Build your customer success system for scale
The right customer success tools can completely change how your post-sales team operates by unifying scattered customer signals, automating busywork, and enabling proactive relationship management at scale.
When you're evaluating platforms, focus on your specific customer journey and integration requirements instead of getting distracted by feature lists. The best customer success software fits seamlessly into how your team already works while giving you the data and automation to do it better.
Pylon is the modern B2B support platform that offers true omnichannel support across Slack, Teams, email, chat, ticket forms, and more. Our AI Agents & Assistants automate busywork and reduce response times. Plus, with Account Intelligence that unifies scattered customer signals to calculate health scores and identify churn risk, we're built for customer success at scale.
FAQs
What is the difference between customer success software and customer support software?
Customer support software handles reactive ticket resolution when customers report problems. Customer success platforms focus on proactive relationship management to prevent churn and drive adoption before issues arise. Some modern platforms like Pylon combine both in a single platform.

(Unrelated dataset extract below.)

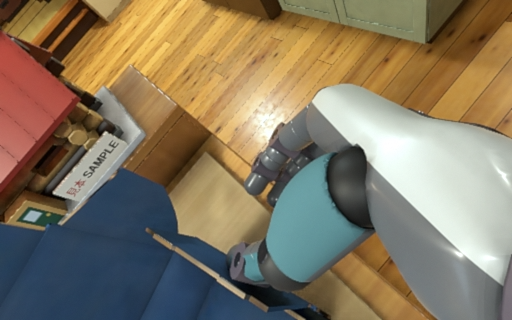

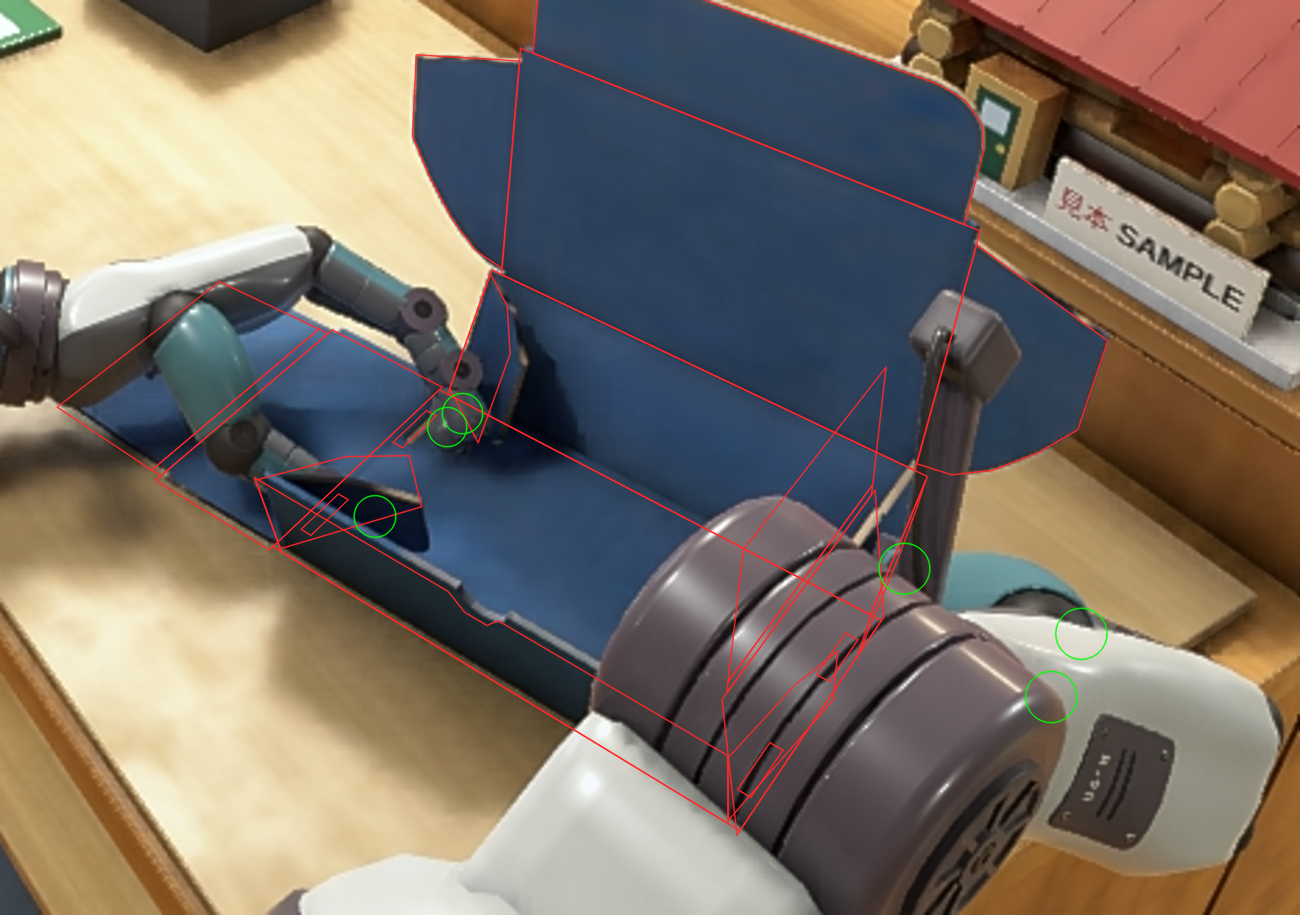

How much do customer success platforms typically cost?
Customer success management software pricing varies widely based on team size and features, ranging from affordable options for small teams to enterprise pricing for comprehensive platforms with advanced analytics and automation.
Can small businesses benefit from customer success tools?
Small B2B businesses with recurring revenue models benefit from customer success software because even modest churn reduction and expansion revenue increases deliver strong ROI as you scale.
How long does customer success software implementation take?
Implementation timelines range from a few weeks for straightforward platforms to several months for enterprise systems, depending on integration complexity and data migration requirements.